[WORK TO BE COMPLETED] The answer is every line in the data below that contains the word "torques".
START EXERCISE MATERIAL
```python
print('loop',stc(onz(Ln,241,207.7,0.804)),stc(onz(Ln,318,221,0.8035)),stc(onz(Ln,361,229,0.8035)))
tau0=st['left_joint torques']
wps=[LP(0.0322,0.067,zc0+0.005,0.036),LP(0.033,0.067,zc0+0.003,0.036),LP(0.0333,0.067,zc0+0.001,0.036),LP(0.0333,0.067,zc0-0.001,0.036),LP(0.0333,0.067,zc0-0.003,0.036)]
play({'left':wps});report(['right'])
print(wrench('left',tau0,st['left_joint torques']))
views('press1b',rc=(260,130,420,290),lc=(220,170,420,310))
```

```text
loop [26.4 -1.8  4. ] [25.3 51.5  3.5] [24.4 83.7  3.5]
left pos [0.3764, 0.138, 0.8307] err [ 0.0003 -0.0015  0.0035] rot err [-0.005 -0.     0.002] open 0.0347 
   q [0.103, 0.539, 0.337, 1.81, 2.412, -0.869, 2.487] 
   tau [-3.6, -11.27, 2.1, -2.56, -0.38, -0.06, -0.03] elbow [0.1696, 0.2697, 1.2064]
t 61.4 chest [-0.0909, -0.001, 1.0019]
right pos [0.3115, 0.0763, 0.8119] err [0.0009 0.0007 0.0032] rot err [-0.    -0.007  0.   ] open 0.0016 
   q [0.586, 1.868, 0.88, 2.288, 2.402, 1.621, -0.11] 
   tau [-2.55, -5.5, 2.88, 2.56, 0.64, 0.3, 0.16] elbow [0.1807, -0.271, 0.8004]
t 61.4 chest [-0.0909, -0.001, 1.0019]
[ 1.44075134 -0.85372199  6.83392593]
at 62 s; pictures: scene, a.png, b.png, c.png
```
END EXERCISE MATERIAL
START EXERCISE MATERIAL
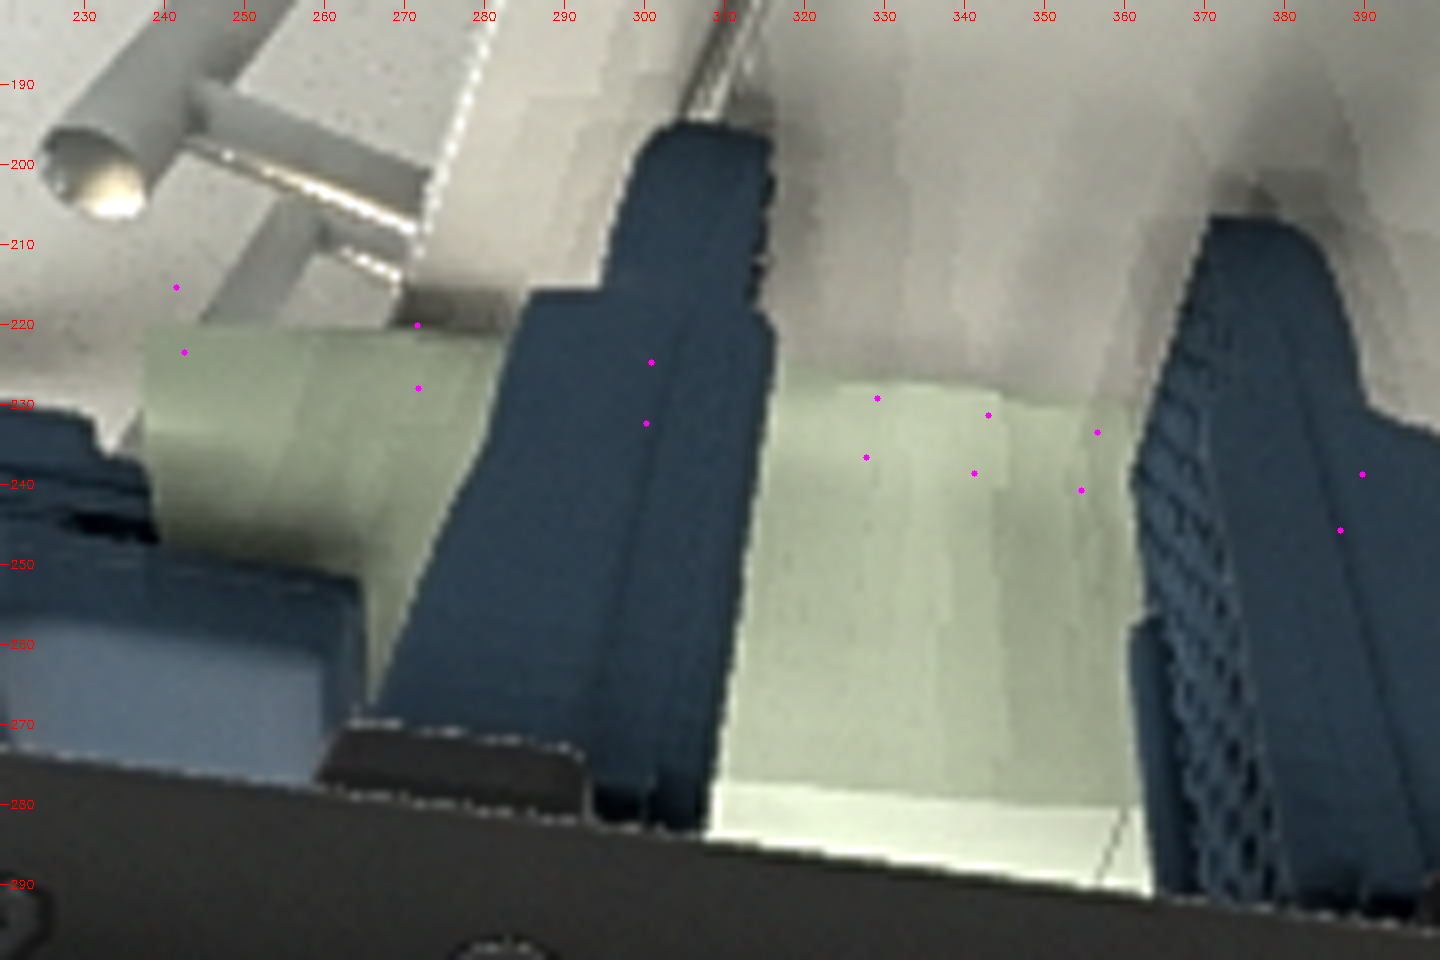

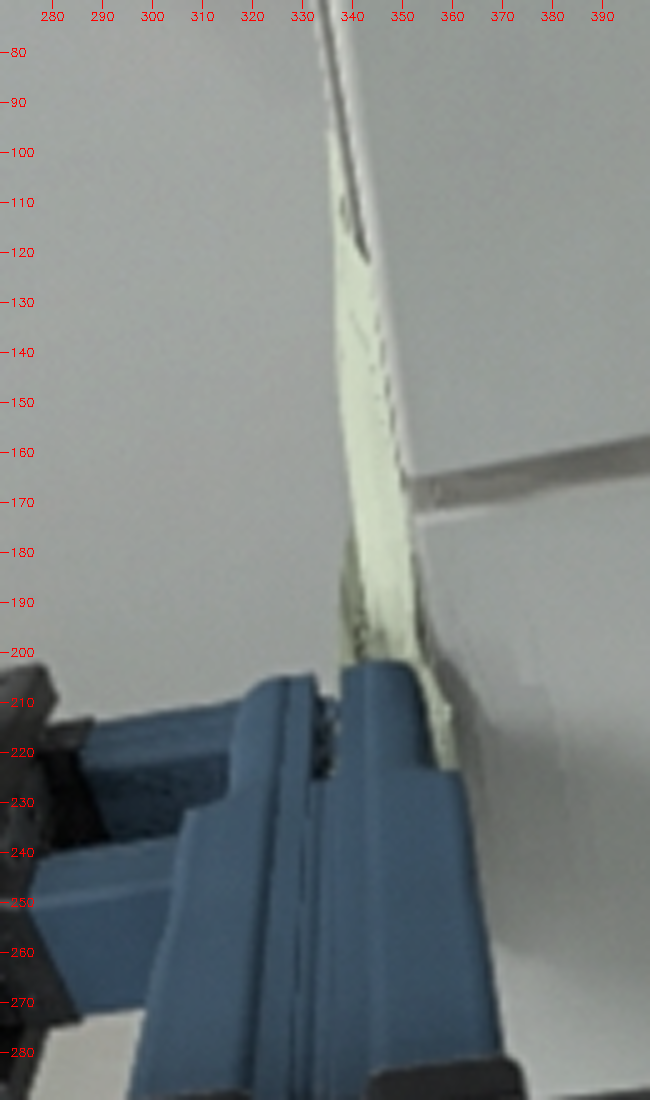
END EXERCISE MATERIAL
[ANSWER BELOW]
tau0=st['left_joint torques']
print(wrench('left',tau0,st['left_joint torques']))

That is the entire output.